More of my thoughts about riding a Blade in Zen in the Art of Motorcycling
I would not have thought about buying a Blade if Peter Toft had not kept going on about them. At the time I had my XV750 SE and a decade of motorcycle development had passed me by. I was happy. I had a bike. I had a family, I wasn't doing any great mileage in a year, and it was not obvious to me that I needed another bike.
The trouble was that Peter kept on about Blades. He didn't have one. He didn't have any firm plans for buying one. He just kept mentioning a Blade every time the subject of bikes came up. It began to prey on my mind.
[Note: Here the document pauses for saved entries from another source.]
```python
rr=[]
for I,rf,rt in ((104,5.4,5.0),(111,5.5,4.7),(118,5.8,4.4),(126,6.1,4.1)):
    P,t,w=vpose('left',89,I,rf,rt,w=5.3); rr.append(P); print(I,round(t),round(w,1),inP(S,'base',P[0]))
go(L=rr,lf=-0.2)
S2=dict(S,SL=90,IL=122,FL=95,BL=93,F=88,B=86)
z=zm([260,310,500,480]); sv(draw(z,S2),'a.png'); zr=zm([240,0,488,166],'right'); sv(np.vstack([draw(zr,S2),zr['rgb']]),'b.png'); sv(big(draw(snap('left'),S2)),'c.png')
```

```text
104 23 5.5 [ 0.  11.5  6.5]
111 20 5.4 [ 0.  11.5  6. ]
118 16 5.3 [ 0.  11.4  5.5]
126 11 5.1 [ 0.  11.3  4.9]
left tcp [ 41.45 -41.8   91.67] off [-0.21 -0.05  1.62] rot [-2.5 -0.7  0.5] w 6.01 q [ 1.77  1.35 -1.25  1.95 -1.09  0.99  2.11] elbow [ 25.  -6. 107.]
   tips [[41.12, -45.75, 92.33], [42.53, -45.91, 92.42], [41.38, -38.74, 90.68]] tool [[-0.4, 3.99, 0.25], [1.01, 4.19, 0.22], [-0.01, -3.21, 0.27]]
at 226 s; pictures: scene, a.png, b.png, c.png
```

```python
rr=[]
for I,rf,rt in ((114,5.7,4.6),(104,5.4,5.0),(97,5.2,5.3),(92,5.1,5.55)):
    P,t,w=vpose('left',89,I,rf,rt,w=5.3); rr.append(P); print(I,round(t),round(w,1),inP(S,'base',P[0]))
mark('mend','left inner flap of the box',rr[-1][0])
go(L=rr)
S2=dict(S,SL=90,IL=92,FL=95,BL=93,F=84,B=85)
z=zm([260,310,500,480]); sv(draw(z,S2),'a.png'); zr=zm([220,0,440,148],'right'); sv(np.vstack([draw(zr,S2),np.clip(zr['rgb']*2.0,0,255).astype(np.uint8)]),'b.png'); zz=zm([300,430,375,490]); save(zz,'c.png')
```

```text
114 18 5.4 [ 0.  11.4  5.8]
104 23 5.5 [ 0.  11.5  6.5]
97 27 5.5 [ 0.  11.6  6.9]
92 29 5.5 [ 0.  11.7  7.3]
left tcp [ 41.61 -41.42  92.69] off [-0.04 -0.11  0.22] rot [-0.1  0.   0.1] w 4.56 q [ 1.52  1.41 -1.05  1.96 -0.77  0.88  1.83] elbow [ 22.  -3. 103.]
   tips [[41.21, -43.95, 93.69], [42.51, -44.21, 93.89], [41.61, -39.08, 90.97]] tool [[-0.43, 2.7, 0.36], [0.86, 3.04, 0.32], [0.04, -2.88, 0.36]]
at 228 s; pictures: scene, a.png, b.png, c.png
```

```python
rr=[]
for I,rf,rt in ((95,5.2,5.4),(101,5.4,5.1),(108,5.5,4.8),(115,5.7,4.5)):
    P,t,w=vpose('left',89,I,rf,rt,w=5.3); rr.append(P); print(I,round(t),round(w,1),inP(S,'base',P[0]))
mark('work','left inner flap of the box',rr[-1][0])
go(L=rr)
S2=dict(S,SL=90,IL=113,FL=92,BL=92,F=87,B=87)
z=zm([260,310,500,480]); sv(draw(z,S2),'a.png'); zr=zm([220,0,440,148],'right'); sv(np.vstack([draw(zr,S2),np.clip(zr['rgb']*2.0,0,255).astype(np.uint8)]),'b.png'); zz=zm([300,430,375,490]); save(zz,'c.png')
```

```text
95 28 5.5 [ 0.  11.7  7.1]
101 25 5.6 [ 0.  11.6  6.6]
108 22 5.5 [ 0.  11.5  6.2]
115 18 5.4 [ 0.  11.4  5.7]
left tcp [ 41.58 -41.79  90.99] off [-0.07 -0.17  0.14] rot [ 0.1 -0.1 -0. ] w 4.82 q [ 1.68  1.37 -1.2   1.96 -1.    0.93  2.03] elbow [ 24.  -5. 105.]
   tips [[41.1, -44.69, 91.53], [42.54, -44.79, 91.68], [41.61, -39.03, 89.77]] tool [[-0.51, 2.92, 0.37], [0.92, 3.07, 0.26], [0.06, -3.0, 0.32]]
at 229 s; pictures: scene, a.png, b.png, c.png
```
I started to buy magazines. I decided I ought to take a look at one. Then I sat on one. Then I spent five months trying to talk myself out of the idea. I spent from May until September of 1996 arguing with myself. The argument went something like this
Pro: "You've spent 28 years riding motorbikes and you have never had a first-rate bike. You might die tomorrow."
Con: "You'll use it three times a year, and when depreciation is included, the cost of each trip will add up to a foreign holiday."
And of course, while the argument that I might die tomorrow was persuasive, there was the counter-argument that a Fireblade might well be the cause.
I gave in when the season was almost over, and bought a mint condition second-hand Blade from Fowlers with 1700 miles on the clock. In the following twelve months I rode 7000 miles. I was, and am, utterly obsessed by the bike. This obsession is laid bare in a letter I wrote to the editor of the Sunday Times, and copied to Jeremy Clarkson.
There are two kinds of people who write about Fireblades. There are those who say it is brilliant, and imply it is flawless, and those who point out its problems. I have three gripes. The first is the fact that I spend much of my time riding at 4000-6000 revs, right in the middle of the flat spot. In top gear, 6000 revs is 100 mph, so you can see that passing a line of traffic when I'm in top gear at 42 mph isn't stressing the engine. It isn't that the bike needs the revs; it is the fact that overtaking at 7000 rpm when the power arrives in a big way is such a headfuck it becomes addictive. It is supernatural. It is like that bit in Star Treck when the Enterprise goes into warp. Time compresses and dilates simultaneously. Something strange takes place in the brain at high speed - so much is happening, it feels like time is slowing down, the reverse of the feeling that time speeds up as you get older. At the same time the horizon comes closer at a horrifying speed.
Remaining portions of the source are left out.